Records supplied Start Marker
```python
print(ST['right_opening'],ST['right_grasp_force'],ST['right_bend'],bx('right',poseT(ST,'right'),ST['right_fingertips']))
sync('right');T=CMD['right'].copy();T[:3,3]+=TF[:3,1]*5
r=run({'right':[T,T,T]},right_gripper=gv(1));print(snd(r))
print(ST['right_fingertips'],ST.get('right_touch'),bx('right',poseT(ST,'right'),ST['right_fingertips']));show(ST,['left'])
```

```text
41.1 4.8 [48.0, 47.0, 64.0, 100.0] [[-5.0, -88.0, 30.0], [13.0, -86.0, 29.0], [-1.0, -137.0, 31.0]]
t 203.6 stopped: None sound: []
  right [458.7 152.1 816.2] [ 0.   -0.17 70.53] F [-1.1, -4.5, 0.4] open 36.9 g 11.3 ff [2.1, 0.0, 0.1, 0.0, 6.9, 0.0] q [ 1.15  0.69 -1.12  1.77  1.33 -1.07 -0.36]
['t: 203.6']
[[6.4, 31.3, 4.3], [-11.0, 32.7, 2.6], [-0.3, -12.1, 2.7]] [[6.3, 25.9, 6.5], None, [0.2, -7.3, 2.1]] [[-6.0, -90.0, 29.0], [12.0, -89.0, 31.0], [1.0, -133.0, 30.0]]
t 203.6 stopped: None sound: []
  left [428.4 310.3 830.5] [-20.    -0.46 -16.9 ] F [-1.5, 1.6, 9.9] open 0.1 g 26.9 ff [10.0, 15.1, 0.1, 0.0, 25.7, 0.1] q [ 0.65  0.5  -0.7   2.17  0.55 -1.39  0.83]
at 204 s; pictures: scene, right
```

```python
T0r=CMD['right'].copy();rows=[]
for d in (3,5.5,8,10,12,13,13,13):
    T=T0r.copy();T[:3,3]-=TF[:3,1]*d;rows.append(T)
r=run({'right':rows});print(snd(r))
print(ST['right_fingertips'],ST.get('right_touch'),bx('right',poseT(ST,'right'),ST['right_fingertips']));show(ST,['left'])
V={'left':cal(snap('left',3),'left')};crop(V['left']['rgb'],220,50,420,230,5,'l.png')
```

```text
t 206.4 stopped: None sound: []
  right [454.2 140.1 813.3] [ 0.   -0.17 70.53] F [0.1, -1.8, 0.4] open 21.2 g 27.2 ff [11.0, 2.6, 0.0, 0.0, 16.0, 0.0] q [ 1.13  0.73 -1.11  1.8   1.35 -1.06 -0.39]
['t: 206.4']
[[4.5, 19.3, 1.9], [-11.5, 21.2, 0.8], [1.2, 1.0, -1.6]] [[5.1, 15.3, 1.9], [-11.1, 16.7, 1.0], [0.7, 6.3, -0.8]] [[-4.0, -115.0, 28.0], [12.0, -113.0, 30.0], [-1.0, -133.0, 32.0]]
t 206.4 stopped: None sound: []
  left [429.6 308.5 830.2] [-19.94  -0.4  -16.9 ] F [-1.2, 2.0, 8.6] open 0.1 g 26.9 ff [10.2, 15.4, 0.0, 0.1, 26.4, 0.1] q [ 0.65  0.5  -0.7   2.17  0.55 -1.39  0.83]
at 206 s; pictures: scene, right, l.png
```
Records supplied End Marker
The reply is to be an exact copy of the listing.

```python
print(ST['right_opening'],ST['right_grasp_force'],ST['right_bend'],bx('right',poseT(ST,'right'),ST['right_fingertips']))
sync('right');T=CMD['right'].copy();T[:3,3]+=TF[:3,1]*5
r=run({'right':[T,T,T]},right_gripper=gv(1));print(snd(r))
print(ST['right_fingertips'],ST.get('right_touch'),bx('right',poseT(ST,'right'),ST['right_fingertips']));show(ST,['left'])
```

```text
41.1 4.8 [48.0, 47.0, 64.0, 100.0] [[-5.0, -88.0, 30.0], [13.0, -86.0, 29.0], [-1.0, -137.0, 31.0]]
t 203.6 stopped: None sound: []
  right [458.7 152.1 816.2] [ 0.   -0.17 70.53] F [-1.1, -4.5, 0.4] open 36.9 g 11.3 ff [2.1, 0.0, 0.1, 0.0, 6.9, 0.0] q [ 1.15  0.69 -1.12  1.77  1.33 -1.07 -0.36]
['t: 203.6']
[[6.4, 31.3, 4.3], [-11.0, 32.7, 2.6], [-0.3, -12.1, 2.7]] [[6.3, 25.9, 6.5], None, [0.2, -7.3, 2.1]] [[-6.0, -90.0, 29.0], [12.0, -89.0, 31.0], [1.0, -133.0, 30.0]]
t 203.6 stopped: None sound: []
  left [428.4 310.3 830.5] [-20.    -0.46 -16.9 ] F [-1.5, 1.6, 9.9] open 0.1 g 26.9 ff [10.0, 15.1, 0.1, 0.0, 25.7, 0.1] q [ 0.65  0.5  -0.7   2.17  0.55 -1.39  0.83]
at 204 s; pictures: scene, right
```

```python
T0r=CMD['right'].copy();rows=[]
for d in (3,5.5,8,10,12,13,13,13):
    T=T0r.copy();T[:3,3]-=TF[:3,1]*d;rows.append(T)
r=run({'right':rows});print(snd(r))
print(ST['right_fingertips'],ST.get('right_touch'),bx('right',poseT(ST,'right'),ST['right_fingertips']));show(ST,['left'])
V={'left':cal(snap('left',3),'left')};crop(V['left']['rgb'],220,50,420,230,5,'l.png')
```

```text
t 206.4 stopped: None sound: []
  right [454.2 140.1 813.3] [ 0.   -0.17 70.53] F [0.1, -1.8, 0.4] open 21.2 g 27.2 ff [11.0, 2.6, 0.0, 0.0, 16.0, 0.0] q [ 1.13  0.73 -1.11  1.8   1.35 -1.06 -0.39]
['t: 206.4']
[[4.5, 19.3, 1.9], [-11.5, 21.2, 0.8], [1.2, 1.0, -1.6]] [[5.1, 15.3, 1.9], [-11.1, 16.7, 1.0], [0.7, 6.3, -0.8]] [[-4.0, -115.0, 28.0], [12.0, -113.0, 30.0], [-1.0, -133.0, 32.0]]
t 206.4 stopped: None sound: []
  left [429.6 308.5 830.2] [-19.94  -0.4  -16.9 ] F [-1.2, 2.0, 8.6] open 0.1 g 26.9 ff [10.2, 15.4, 0.0, 0.1, 26.4, 0.1] q [ 0.65  0.5  -0.7   2.17  0.55 -1.39  0.83]
at 206 s; pictures: scene, right, l.png
```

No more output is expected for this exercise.